Christine Benz: I'm Christine Benz for Morningstar.com.
With skyrocketing premiums on long-term care insurance, many consumers are evaluating whether they need this type of coverage at all.
Here to discuss that question is Mark Miller. Mark is a retirement specialist, and he is also author of the Hard Times Guide to Retirement Security.
Mark, thanks so much for being here.
Mark Miller: Thank you, Christine.
Benz: Mark, I'd like to discuss some of the alternatives to long-term care. Let's start with the first one that a lot of people think, well, I'll just self insure. I'll use my own assets if I need to go to a nursing home or need to have some kind of long-term care. How do you size up whether that's a viable choice for you?
Miller: Experts say that you would need about $500,000 to $750,000 to have a 95% assurance of having what you might need. That's a conservative ballpark estimate. So it's a lot of money. The question is, is that really where you'd want all your assets to go, and also from a retirement planning standpoint it raises interesting questions. So, for example, in the case of a married couple, one spouse gets ill, drains those assets for an LTC need, the surviving spouse is left without assets. So the benefit to an insurance product like this is an insurance against loss of assets.

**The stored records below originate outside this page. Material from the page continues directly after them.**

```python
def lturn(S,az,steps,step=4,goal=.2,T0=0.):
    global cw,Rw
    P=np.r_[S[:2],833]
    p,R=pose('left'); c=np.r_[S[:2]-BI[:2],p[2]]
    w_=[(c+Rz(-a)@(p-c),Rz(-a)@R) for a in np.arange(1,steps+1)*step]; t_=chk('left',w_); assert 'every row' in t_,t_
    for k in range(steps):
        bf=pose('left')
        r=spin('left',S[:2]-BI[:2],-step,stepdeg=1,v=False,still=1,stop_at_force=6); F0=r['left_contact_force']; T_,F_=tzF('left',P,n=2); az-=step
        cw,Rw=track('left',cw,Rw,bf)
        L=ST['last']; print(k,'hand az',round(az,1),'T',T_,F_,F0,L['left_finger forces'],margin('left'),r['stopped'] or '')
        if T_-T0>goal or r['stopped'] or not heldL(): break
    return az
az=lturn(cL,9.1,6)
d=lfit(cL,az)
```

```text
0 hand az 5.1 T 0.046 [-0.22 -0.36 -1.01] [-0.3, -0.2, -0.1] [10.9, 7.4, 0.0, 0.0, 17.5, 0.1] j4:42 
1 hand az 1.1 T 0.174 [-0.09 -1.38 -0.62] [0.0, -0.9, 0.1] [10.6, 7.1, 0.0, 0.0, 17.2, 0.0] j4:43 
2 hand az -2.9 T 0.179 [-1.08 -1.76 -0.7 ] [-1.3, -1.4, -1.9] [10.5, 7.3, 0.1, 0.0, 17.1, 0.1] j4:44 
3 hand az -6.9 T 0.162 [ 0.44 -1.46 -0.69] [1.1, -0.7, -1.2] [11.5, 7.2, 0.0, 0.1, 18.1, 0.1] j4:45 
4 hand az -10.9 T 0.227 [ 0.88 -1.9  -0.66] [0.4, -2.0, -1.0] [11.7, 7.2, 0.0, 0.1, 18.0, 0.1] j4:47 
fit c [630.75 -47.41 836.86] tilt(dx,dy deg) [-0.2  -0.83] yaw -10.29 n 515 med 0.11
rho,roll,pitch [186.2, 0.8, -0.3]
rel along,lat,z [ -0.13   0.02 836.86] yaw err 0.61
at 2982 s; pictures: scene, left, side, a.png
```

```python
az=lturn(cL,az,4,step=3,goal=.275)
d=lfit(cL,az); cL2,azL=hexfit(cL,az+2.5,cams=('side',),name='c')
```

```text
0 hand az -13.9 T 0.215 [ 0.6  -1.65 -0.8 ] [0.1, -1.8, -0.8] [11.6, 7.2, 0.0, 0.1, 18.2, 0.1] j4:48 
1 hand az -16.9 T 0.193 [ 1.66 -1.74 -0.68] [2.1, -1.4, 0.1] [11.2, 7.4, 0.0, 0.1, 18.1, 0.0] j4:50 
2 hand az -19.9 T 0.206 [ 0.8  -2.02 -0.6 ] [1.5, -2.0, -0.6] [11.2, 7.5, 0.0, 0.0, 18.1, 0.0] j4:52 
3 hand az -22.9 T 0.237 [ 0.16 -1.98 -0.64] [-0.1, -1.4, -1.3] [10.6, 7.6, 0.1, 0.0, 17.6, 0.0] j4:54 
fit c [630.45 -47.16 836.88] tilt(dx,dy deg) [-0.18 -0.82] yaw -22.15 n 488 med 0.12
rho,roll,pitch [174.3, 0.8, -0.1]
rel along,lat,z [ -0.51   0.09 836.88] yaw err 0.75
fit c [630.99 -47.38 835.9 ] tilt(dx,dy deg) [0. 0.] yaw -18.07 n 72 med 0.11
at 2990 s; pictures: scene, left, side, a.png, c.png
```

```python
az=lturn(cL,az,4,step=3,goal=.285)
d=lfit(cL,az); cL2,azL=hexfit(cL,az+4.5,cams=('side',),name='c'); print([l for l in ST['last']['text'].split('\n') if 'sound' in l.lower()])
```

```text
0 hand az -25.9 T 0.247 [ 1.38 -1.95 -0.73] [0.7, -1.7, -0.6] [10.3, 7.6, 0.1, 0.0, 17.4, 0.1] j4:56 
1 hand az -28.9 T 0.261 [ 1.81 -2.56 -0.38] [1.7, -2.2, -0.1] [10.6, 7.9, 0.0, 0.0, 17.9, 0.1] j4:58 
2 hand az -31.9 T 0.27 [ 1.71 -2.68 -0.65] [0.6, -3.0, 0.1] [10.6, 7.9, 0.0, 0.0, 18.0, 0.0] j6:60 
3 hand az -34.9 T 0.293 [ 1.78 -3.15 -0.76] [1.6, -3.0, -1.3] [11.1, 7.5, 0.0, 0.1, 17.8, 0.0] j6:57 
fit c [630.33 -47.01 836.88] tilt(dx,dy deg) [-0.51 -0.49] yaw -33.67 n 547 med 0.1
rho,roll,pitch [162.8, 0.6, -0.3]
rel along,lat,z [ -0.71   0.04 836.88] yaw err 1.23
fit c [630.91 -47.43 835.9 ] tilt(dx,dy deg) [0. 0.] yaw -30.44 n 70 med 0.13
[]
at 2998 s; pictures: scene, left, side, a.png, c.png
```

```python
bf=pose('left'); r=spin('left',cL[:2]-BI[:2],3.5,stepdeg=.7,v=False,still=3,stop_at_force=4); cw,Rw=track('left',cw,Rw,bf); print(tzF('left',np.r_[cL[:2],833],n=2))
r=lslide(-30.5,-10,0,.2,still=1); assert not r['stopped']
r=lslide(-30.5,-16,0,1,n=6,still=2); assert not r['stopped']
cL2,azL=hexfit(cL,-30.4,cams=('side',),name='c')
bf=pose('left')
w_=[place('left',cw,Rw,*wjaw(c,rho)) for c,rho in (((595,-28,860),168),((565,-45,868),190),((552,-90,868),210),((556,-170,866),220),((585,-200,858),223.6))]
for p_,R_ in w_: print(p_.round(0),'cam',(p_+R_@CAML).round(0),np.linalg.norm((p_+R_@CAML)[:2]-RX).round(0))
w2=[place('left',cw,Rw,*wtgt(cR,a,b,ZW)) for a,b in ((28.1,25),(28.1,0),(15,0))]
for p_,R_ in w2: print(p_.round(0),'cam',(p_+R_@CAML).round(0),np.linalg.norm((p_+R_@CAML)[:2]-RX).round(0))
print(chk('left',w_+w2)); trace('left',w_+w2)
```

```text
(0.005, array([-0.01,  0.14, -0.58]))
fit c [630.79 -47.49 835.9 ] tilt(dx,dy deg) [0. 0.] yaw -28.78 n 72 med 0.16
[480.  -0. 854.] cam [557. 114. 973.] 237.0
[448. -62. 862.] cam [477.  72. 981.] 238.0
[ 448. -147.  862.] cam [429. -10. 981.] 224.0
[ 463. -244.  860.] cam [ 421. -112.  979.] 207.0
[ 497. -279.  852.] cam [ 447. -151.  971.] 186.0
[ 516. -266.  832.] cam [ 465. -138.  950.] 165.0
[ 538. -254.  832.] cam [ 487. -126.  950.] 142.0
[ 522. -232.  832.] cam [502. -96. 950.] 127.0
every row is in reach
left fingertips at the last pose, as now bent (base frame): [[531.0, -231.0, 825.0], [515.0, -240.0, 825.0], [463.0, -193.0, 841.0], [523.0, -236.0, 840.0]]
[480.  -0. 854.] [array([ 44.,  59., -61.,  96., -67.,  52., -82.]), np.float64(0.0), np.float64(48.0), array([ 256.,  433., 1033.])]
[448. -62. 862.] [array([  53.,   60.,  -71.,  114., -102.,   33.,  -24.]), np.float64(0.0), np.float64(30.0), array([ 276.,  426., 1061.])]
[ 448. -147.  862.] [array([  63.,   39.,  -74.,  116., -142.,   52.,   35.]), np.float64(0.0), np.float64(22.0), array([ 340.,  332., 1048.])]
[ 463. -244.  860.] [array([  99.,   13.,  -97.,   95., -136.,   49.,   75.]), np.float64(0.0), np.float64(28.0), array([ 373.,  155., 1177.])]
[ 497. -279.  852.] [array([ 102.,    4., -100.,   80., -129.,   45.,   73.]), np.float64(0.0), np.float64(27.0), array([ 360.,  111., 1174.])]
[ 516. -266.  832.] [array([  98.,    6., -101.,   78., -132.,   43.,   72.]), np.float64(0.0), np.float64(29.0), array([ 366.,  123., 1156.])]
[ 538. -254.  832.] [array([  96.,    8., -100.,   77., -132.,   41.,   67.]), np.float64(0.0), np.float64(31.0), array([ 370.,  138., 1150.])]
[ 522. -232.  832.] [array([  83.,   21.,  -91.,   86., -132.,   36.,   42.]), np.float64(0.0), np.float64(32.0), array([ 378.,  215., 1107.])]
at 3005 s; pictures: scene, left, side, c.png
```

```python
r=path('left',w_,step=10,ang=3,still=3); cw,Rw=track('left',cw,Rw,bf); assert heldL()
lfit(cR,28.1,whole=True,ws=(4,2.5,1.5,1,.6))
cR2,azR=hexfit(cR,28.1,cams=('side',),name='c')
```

So, I think self insurance can work for the very affluent, and it can make a lot of sense. You can definitely craft a plan there, invest a portfolio to protect for inflation, for example, because the costs are continuing to escalate for long-term care, but it's really something to consider if you are really at that end of the market.
Benz: Right, but I guess on the flipside, too, it seems like if you are very affluent and you want that peace of mind, paying for that long-term care policy can make a lot of sense.
Miller: So this is kind of a retirement planning question. It can even be in an estate planning question. Are these assets you'd prefer to pass along to heirs?
Benz: So the other option that a lot of people think might be a backup for them is Medicaid. Let's discuss that, what it offers and what the limitations are?
Miller: Well it's a backup for about half of the people who need long-term care in the United States. Medicaid provides more than half of the funding for all long-term care needs in the United States.
The downsides to that are, you have to have spent your assets down to a level pretty close to poverty, in most cases. The rules vary somewhat from state to state, so check where you live. For example, in some states you can still have ownership of a home and qualify for Medicaid.
The other thing to consider with Medicaid is less choice of where you'll be from a location standpoint and the type of facility you'll be in. So not as much a range of choice, it may not be the most attractive choice.
Benz: There are also certain criteria that you have to meet to even qualify. So you have to have been in some sort of medical setting or something before it even kicks in.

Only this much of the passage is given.